Bluegrass Pipeline will cut across Kentucky
As many as a 18 Kentucky counties (see map) are within the possible path of a new pipeline that would carry natural gas liquids from the fracking fields of Pennsylvania, West Virginia and Ohio to processing plants and export terminals along the Gulf Coast.
The 24-inch pipeline would enter Kentucky from Ohio about 30 miles east of Cincinnati and go in a southwesterly direction through central Kentucky before connecting with an existing pipeline in Hardinsburg, in Breckinridge County.
Company representatives already are acquiring the rights to survey land and possibly buying easements in several counties, including Nelson, Franklin and Woodford where landowners are beginning to organize to get elected officials to address their concerns.
Some Nelson Countians took their concerns to their local fiscal court on June 4.
Mary Ann Chamberlain, whose family has been farming in Nelson County for eight generations, said she has concerns about the potential for contamination of water and soil, and the danger of explosions. Others were concerned about the way landowners have been treated by company representatives.
“This affects a lot more people than those whose land it runs across,” Chamberlain said.
Sister Claire McGowan said that what’s at stake is “more than an individual property rights issue. It’s the well-being of the whole community.”
The pipeline would be built by a partnership between the Oklahoma-based Williams company and Houston-based Boardwalk Pipeline Partners. Both are large companies with thousands of miles of existing pipeline across the United States, including Kentucky.
Chamberlain has research the safety records and what she has found about Williams leaves her frightened.
Anderson County KFTC member Roger Rawlings also reminded readers in his recent Lexington Herald-Leader op-ed that the impacts of the pipeline would go far beyond those whose land is crossed.
“We won’t know for some time whether the pipeline will actually come our way. Maybe it will bypass our property, as maybe it will bypass yours.
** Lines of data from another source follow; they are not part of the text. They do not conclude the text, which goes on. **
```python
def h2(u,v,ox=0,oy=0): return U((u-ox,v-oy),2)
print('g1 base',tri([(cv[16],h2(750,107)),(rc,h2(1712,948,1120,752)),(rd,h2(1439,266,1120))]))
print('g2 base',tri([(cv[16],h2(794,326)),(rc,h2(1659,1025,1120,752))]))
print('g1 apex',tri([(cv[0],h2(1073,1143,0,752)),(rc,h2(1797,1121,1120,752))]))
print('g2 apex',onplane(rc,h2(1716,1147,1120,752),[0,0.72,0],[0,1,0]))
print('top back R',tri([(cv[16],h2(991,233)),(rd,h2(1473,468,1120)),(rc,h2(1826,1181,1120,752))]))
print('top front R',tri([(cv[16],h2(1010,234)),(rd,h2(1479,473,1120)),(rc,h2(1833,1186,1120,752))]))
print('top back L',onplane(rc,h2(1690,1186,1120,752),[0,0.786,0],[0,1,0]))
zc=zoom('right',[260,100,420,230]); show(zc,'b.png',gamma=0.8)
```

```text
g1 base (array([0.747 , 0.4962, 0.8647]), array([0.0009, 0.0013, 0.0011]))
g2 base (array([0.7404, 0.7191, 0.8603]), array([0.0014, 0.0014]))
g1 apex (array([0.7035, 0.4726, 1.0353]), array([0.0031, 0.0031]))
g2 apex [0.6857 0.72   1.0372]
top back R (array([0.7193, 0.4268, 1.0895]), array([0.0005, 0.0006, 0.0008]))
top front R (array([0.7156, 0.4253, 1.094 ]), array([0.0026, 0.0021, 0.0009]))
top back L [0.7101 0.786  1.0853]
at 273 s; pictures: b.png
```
But this only means that other Kentuckians will be targeted instead – our neighbors and yours, either nearby neighbors or neighbors a bit farther away,” Rawlings wrote. “The consequences will be much the same for every Kentuckian.”
He also described what has happened in northern Pennsylvania where he and his wife lived several decades ago – an unspoiled area where the well water then was safe to drink. But now it is in the heart of areas where fracking is used to extract the natural gas and related products that will be piped to the Gulf Coast – as much as 400,000 barrels a day.
According to Rawling, his former neighbors report that:
Large energy companies have forced their way across the hills and down into the valleys. Huge trucks roar along the country lanes; strange drilling rigs rise out of the land; and large sums of money change hands.
The companies drive shafts deep into the earth, pumping in high-pressure chemicals that blast the subterranean rock layers apart. Then equipment at the surface gathers the stew of natural gas and contaminants that rises from deep underground. In the process, the earth and water and air have become dangerously polluted.
One of the unknowns is whether the company will have and use eminent domain to cross land where it’s unable to buy a right-of-way. That depends on whether the pipeline is only for private use or is classified as a common carrier, accessible for use by other companies. As a common carrier, it would have eminent domain powers granted to it by federal and state legislative bodies, according to Tom FitzGerald with the Kentucky Resources Council.
Nelson County Commonwealth’s Attorney Terry Geoghegan told the fiscal court that he assumes the company will have and need to use eminent domain to complete its route.
“They’ll have to [use eminent domain] if they expect to get through Kentucky,” said Magistrate Jerry Hahn, who added that many of his Nelson County constituents don’t want the pipeline on their land or in their community.
Geoghegan said some landowners have been offered a $50 gift card to allow the company on their land to survey. Allowing a survey may sound harmless, he said, and no guarantee of the final route of the pipeline, but likely something landowners will later regret.
Geoghegan was approached by the company and turned them away. He already has two crude oil pipelines across this farm – one dating back to the 1930s that existed when he bought the farm, and a second put in a few years ago using the same easement.
However, it’s not known how many landowners have signed leases. Some Nelson County residents at the fiscal court meeting knew of neighbors who had accepted the company’s offer. In other pipeline cases, a condition of the lease has been to not talk about it.
At this point, many think that the company’s strategy is to secure as many leases as possible in as direct a route as possible within the wide swath shown on the map. They would connect their leases by using eminent domain.